Yang Lien-sheng (楊聯陞; July 26, 1914 – November 16, 1990) who often wrote under the name L.S. Yang, was a Chinese-American sinologist and professor at Harvard University. He was the first full-time historian of China at Harvard and a prolific scholar specializing in China's economic history.

==Positions and honors==
- Harvard University: Far Eastern Languages and Cultures Department (later renamed the Department of East Asian Languages and Cultures), Associate Professor (1947 - 1958) Harvard University Professor Department of Far Eastern Languages and Cultures(1958 -1980); Harvard Yenching Chinese History Professor (1965 -1980) Harvard University Professor emeritus (1980 -1990)
- Elected Academician, Academia Sinica (1959)

==Career==
Yang entered Tsinghua University in 1933 and studied in the department of economics, graduating in 1937. As an undergraduate, he would have preferred to study liberal arts, but because of his father's preference, he entered the department of economics. He nonetheless studied with the eminent historian Chen Yinke, who supervised his thesis. Other professors and influences included Qian Mu, Lei Haizong, and Tao Xisheng in Chinese studies, and in English, Ye Gongchao (George Yeh). Yang also benefited from instruction in the Japanese language from Qian Daosun, whom Yang later scorned for becoming a puppet administrator for the Japanese after 1938. On the introduction of Zhou Yiliang, Yang became language tutor to Charles Sidney Gardner. Gardner became a professor at Harvard, and helped Yang to enroll there, and was especially helpful to Yang after he arrived.

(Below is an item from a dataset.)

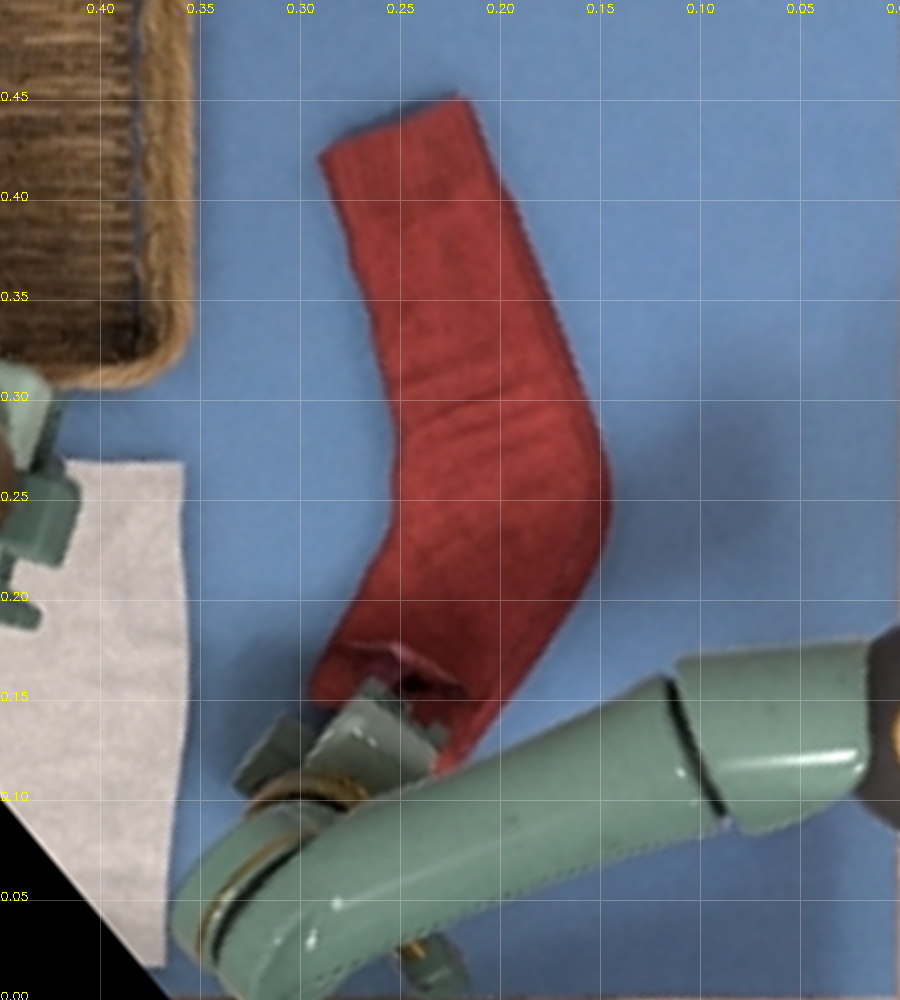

In 1940, Yang started graduate work at Harvard University, receiving his M.A. degree in 1942. Charles Gardner provided not only practical help, but moral support. He then assisted Y.R. Chao in a wartime language program for the United States military, and collaborated with Chao on the Concise Dictionary of Spoken Chinese (Harvard University Press, 1947), noted as one of the first dictionaries of whole Chinese words rather than Chinese characters. In 1946, he received his PhD degree for his doctoral thesis, “Notes on the Economic History of the Chin Dynasty." (晉書·食貨志譯注). After becoming assistant professor in 1947, in 1958 he became full professor. He taught many graduate students who went on to careers in the field, including Yu Ying-shih, Kao Yu-kung, Chang Fu-mei, Chang Chun-shu, and Rulan Chao Pian.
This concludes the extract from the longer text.